Black Lives Matter

As our former Chair, and as a woman of color working with movements for social justice Viveka has often led compassionate reflections with our sangha during moments of national racial tension such as the one we are in now. 

She wanted to offer these personal reflections to our community, along with a Podcast she and Paramananda gave in May.

The sentiments expressed here have the full support of the SFBC Council.

Dear Sangha friends,

I wanted to offer you a podcast to listen to in these times. Paramananda and I met on May 25 to record a podcast for The Buddhist Centre Online. At the time George Floyd had not yet died an unjust death in an encounter with police. Another black man Ahmaud Arbery’s shooting while jogging in Georgia was in the news. Our conversation began with a poem from James Baldwin and opened to reflections about the relevance and purpose of meditation in the times we are in - pandemic, the highlighting of anti-black systemic racism in the disproportionate covid-19 impact  and recent murders of black people in the U.S.

George Floyd.

Breonna Taylor.

Ahmaud Arbery.

Sean Reed.

Tony McDade.

The actual list of names of black people whose deaths link to the toxin of racism is much, much grievously longer. It is a unacceptably growing number of African descended peoples that started in 1619. 1619  the first year enslaved African were shipped and sold to colonialists undertaking the settling and seizing of territories that were home to Native Americans .

If you are not clear about the story of any of the black names above, I ask you to do your work to learn their stories. To bear witness. To understand the show of solidarity and moral conscience showing itself in large numbers of people turning up to declare that black lives matter and that we do not want to live in a world of policing that terrorizes black people and communities. This is a moral call and action and a call I resonate with as a dharma practitioner rooted in the first precept fo non-violence and love.  A call that community building is where our nation’s collective energy and resources should be directed, and not to an increasing project of criminalization and surveillance and othering of non-white bodies.

Please practice deep deep empathy about why there may be such an intense response manifesting in protests across this country. Please work hard to see the unjust systems at play in this country that lead to such disparate impacts on black people, black communities. Please resist being distracted into superficial narratives about looting (property loss is not comparable to the persistent unchecked  loss of black lives). I ask you, what is the main story here, the story we should be concerned about? 

Please consider how concern can translate to action - and practice being active. Our practice is inclusive of acts of body, speech and mind. I’m not prescribing what that action should be. I am asking for Buddhists to not reduce the wonderful treasure of dharma to merely its contemplative gifts. In the podcast we ask, “What is the purpose of meditation?"
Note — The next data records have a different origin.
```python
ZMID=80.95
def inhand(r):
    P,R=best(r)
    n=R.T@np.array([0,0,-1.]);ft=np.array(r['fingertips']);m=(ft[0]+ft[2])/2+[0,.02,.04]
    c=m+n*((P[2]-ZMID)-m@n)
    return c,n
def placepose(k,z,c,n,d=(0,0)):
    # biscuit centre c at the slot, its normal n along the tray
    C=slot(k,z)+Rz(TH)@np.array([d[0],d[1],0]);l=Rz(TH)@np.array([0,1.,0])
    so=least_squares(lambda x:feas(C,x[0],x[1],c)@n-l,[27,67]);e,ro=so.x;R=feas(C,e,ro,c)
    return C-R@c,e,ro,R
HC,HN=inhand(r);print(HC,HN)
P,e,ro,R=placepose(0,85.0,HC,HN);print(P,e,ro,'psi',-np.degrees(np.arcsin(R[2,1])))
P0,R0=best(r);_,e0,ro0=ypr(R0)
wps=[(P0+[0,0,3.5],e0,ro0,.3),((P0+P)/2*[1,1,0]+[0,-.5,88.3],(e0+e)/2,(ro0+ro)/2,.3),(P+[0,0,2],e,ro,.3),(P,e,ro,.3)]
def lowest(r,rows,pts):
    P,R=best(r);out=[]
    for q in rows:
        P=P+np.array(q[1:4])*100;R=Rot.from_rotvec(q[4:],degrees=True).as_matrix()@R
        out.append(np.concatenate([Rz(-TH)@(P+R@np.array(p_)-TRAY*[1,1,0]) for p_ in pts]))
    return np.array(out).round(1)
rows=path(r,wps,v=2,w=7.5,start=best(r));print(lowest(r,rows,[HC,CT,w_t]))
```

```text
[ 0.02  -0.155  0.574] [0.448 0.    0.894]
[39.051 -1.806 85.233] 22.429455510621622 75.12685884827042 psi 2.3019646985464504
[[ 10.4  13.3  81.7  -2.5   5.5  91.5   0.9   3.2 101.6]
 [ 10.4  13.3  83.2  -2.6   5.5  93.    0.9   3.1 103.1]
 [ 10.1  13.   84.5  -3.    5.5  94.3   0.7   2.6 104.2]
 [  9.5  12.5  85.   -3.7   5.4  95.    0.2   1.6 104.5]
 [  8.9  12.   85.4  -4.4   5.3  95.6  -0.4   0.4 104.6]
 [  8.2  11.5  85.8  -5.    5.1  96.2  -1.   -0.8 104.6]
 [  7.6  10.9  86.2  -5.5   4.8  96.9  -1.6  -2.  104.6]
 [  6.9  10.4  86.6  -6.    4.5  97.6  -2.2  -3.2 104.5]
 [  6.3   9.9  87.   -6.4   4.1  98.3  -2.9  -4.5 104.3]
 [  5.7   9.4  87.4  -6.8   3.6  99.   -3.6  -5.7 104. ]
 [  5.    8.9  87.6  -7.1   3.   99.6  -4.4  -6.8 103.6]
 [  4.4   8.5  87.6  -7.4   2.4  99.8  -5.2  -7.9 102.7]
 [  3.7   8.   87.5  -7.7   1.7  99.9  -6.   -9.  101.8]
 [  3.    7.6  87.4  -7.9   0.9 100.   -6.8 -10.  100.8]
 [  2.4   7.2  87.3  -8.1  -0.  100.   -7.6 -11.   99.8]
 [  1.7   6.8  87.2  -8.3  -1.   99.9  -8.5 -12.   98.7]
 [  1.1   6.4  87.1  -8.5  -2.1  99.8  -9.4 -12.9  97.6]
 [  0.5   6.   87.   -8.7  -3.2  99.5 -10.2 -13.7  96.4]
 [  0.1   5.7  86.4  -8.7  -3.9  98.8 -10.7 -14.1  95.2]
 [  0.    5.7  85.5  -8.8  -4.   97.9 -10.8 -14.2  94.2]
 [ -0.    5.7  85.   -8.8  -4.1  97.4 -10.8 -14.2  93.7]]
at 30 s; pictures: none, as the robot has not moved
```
A final thought, we are now entering pride month. 51 years ago, LGBTQ patrons at the Stonewall Inn, led by people of color - specifically trans women of color - rose up against police brutality. This is not a new struggle. I leave you with the James Baldwin poem.

With love,

Viveka

she/her/hers

For Nothing Is Fixed

For nothing is fixed,
forever, forever, forever,
it is not fixed;
the earth is always shifting,
the light is always changing,
the sea does not cease to grind down rock.
Generations do not cease to be born,
and we are responsible to them
because we are the only witnesses they have.
The sea rises, the light fails,
lovers cling to each other,
and children cling to us.
The moment we cease to hold each other,
the moment we break faith with one another,
the sea engulfs us and the light goes out.